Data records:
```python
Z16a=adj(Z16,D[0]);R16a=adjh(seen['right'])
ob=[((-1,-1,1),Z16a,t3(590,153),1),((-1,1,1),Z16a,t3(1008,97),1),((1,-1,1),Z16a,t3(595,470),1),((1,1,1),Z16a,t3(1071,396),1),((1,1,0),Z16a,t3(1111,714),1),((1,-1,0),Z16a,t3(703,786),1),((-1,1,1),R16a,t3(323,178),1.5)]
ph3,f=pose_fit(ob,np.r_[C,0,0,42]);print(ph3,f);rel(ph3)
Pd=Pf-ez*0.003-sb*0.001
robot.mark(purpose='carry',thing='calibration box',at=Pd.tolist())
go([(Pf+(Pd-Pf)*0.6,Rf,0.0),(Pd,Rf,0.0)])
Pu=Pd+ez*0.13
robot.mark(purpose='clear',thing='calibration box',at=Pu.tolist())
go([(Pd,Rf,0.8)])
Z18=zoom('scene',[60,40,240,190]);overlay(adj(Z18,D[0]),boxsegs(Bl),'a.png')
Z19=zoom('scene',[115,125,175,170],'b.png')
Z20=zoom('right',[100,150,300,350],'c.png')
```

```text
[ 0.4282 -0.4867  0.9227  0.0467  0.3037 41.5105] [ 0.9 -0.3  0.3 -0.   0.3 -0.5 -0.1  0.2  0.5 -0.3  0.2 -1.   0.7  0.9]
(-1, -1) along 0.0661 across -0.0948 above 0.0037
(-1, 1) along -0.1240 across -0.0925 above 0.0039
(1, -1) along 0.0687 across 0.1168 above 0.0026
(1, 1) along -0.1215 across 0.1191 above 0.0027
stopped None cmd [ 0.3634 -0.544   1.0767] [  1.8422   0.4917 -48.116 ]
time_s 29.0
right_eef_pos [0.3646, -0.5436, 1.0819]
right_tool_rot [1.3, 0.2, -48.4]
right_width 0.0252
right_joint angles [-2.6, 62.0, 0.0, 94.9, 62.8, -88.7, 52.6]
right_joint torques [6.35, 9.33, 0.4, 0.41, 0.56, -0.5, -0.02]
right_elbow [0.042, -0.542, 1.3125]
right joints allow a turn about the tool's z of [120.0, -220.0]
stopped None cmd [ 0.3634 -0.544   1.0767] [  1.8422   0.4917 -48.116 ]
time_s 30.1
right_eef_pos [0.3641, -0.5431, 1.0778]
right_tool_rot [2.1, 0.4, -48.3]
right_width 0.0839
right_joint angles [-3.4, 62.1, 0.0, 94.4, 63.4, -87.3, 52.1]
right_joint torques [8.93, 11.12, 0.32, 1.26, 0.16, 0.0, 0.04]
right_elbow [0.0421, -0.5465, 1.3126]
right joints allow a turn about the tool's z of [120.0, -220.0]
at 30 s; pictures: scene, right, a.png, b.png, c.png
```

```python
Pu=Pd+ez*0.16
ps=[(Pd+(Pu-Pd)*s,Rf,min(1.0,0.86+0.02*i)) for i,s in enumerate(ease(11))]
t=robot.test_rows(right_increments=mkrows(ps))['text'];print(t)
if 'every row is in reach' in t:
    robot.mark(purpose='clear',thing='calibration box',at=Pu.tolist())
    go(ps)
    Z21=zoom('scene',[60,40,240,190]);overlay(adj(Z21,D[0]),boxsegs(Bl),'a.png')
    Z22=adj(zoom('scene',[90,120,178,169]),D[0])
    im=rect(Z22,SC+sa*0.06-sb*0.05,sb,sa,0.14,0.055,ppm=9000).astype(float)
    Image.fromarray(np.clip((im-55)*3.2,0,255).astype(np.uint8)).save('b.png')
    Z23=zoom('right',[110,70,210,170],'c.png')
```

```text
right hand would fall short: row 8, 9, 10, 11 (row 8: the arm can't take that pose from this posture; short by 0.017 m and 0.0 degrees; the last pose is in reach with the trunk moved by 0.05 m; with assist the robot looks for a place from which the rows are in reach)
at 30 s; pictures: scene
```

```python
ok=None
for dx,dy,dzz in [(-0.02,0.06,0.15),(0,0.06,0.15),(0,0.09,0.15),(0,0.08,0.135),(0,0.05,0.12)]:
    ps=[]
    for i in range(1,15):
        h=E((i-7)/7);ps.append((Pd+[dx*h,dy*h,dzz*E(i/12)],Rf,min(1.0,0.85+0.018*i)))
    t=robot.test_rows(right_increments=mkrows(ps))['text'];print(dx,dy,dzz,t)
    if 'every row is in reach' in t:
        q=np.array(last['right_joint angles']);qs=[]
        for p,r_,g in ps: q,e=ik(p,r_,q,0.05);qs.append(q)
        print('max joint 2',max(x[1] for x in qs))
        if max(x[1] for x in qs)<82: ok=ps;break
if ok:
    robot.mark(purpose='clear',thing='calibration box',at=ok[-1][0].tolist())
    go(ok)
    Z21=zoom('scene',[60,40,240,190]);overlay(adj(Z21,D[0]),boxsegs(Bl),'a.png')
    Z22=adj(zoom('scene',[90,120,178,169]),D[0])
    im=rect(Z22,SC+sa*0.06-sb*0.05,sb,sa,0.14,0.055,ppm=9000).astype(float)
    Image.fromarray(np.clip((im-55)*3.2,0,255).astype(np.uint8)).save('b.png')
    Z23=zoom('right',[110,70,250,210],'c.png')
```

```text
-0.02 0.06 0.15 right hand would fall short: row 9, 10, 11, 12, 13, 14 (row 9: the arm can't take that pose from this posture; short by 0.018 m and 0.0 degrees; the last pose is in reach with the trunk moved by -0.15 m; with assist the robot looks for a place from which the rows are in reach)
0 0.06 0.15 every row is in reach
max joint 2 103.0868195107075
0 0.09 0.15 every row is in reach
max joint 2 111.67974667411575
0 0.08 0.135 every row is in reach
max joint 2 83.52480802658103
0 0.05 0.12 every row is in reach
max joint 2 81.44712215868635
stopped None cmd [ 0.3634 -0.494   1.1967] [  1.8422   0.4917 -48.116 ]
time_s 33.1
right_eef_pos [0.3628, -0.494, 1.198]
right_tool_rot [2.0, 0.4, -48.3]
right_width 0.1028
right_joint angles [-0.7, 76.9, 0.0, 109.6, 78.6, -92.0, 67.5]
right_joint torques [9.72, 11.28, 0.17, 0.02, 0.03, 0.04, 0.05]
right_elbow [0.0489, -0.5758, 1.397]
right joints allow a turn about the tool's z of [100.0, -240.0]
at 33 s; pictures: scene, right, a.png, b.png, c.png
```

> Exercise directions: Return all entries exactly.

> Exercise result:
```python
Z16a=adj(Z16,D[0]);R16a=adjh(seen['right'])
ob=[((-1,-1,1),Z16a,t3(590,153),1),((-1,1,1),Z16a,t3(1008,97),1),((1,-1,1),Z16a,t3(595,470),1),((1,1,1),Z16a,t3(1071,396),1),((1,1,0),Z16a,t3(1111,714),1),((1,-1,0),Z16a,t3(703,786),1),((-1,1,1),R16a,t3(323,178),1.5)]
ph3,f=pose_fit(ob,np.r_[C,0,0,42]);print(ph3,f);rel(ph3)
Pd=Pf-ez*0.003-sb*0.001
robot.mark(purpose='carry',thing='calibration box',at=Pd.tolist())
go([(Pf+(Pd-Pf)*0.6,Rf,0.0),(Pd,Rf,0.0)])
Pu=Pd+ez*0.13
robot.mark(purpose='clear',thing='calibration box',at=Pu.tolist())
go([(Pd,Rf,0.8)])
Z18=zoom('scene',[60,40,240,190]);overlay(adj(Z18,D[0]),boxsegs(Bl),'a.png')
Z19=zoom('scene',[115,125,175,170],'b.png')
Z20=zoom('right',[100,150,300,350],'c.png')
```

```text
[ 0.4282 -0.4867  0.9227  0.0467  0.3037 41.5105] [ 0.9 -0.3  0.3 -0.   0.3 -0.5 -0.1  0.2  0.5 -0.3  0.2 -1.   0.7  0.9]
(-1, -1) along 0.0661 across -0.0948 above 0.0037
(-1, 1) along -0.1240 across -0.0925 above 0.0039
(1, -1) along 0.0687 across 0.1168 above 0.0026
(1, 1) along -0.1215 across 0.1191 above 0.0027
stopped None cmd [ 0.3634 -0.544   1.0767] [  1.8422   0.4917 -48.116 ]
time_s 29.0
right_eef_pos [0.3646, -0.5436, 1.0819]
right_tool_rot [1.3, 0.2, -48.4]
right_width 0.0252
right_joint angles [-2.6, 62.0, 0.0, 94.9, 62.8, -88.7, 52.6]
right_joint torques [6.35, 9.33, 0.4, 0.41, 0.56, -0.5, -0.02]
right_elbow [0.042, -0.542, 1.3125]
right joints allow a turn about the tool's z of [120.0, -220.0]
stopped None cmd [ 0.3634 -0.544   1.0767] [  1.8422   0.4917 -48.116 ]
time_s 30.1
right_eef_pos [0.3641, -0.5431, 1.0778]
right_tool_rot [2.1, 0.4, -48.3]
right_width 0.0839
right_joint angles [-3.4, 62.1, 0.0, 94.4, 63.4, -87.3, 52.1]
right_joint torques [8.93, 11.12, 0.32, 1.26, 0.16, 0.0, 0.04]
right_elbow [0.0421, -0.5465, 1.3126]
right joints allow a turn about the tool's z of [120.0, -220.0]
at 30 s; pictures: scene, right, a.png, b.png, c.png
```

```python
Pu=Pd+ez*0.16
ps=[(Pd+(Pu-Pd)*s,Rf,min(1.0,0.86+0.02*i)) for i,s in enumerate(ease(11))]
t=robot.test_rows(right_increments=mkrows(ps))['text'];print(t)
if 'every row is in reach' in t:
    robot.mark(purpose='clear',thing='calibration box',at=Pu.tolist())
    go(ps)
    Z21=zoom('scene',[60,40,240,190]);overlay(adj(Z21,D[0]),boxsegs(Bl),'a.png')
    Z22=adj(zoom('scene',[90,120,178,169]),D[0])
    im=rect(Z22,SC+sa*0.06-sb*0.05,sb,sa,0.14,0.055,ppm=9000).astype(float)
    Image.fromarray(np.clip((im-55)*3.2,0,255).astype(np.uint8)).save('b.png')
    Z23=zoom('right',[110,70,210,170],'c.png')
```

```text
right hand would fall short: row 8, 9, 10, 11 (row 8: the arm can't take that pose from this posture; short by 0.017 m and 0.0 degrees; the last pose is in reach with the trunk moved by 0.05 m; with assist the robot looks for a place from which the rows are in reach)
at 30 s; pictures: scene
```

```python
ok=None
for dx,dy,dzz in [(-0.02,0.06,0.15),(0,0.06,0.15),(0,0.09,0.15),(0,0.08,0.135),(0,0.05,0.12)]:
    ps=[]
    for i in range(1,15):
        h=E((i-7)/7);ps.append((Pd+[dx*h,dy*h,dzz*E(i/12)],Rf,min(1.0,0.85+0.018*i)))
    t=robot.test_rows(right_increments=mkrows(ps))['text'];print(dx,dy,dzz,t)
    if 'every row is in reach' in t:
        q=np.array(last['right_joint angles']);qs=[]
        for p,r_,g in ps: q,e=ik(p,r_,q,0.05);qs.append(q)
        print('max joint 2',max(x[1] for x in qs))
        if max(x[1] for x in qs)<82: ok=ps;break
if ok:
    robot.mark(purpose='clear',thing='calibration box',at=ok[-1][0].tolist())
    go(ok)
    Z21=zoom('scene',[60,40,240,190]);overlay(adj(Z21,D[0]),boxsegs(Bl),'a.png')
    Z22=adj(zoom('scene',[90,120,178,169]),D[0])
    im=rect(Z22,SC+sa*0.06-sb*0.05,sb,sa,0.14,0.055,ppm=9000).astype(float)
    Image.fromarray(np.clip((im-55)*3.2,0,255).astype(np.uint8)).save('b.png')
    Z23=zoom('right',[110,70,250,210],'c.png')
```

```text
-0.02 0.06 0.15 right hand would fall short: row 9, 10, 11, 12, 13, 14 (row 9: the arm can't take that pose from this posture; short by 0.018 m and 0.0 degrees; the last pose is in reach with the trunk moved by -0.15 m; with assist the robot looks for a place from which the rows are in reach)
0 0.06 0.15 every row is in reach
max joint 2 103.0868195107075
0 0.09 0.15 every row is in reach
max joint 2 111.67974667411575
0 0.08 0.135 every row is in reach
max joint 2 83.52480802658103
0 0.05 0.12 every row is in reach
max joint 2 81.44712215868635
stopped None cmd [ 0.3634 -0.494   1.1967] [  1.8422   0.4917 -48.116 ]
time_s 33.1
right_eef_pos [0.3628, -0.494, 1.198]
right_tool_rot [2.0, 0.4, -48.3]
right_width 0.1028
right_joint angles [-0.7, 76.9, 0.0, 109.6, 78.6, -92.0, 67.5]
right_joint torques [9.72, 11.28, 0.17, 0.02, 0.03, 0.04, 0.05]
right_elbow [0.0489, -0.5758, 1.397]
right joints allow a turn about the tool's z of [100.0, -240.0]
at 33 s; pictures: scene, right, a.png, b.png, c.png
```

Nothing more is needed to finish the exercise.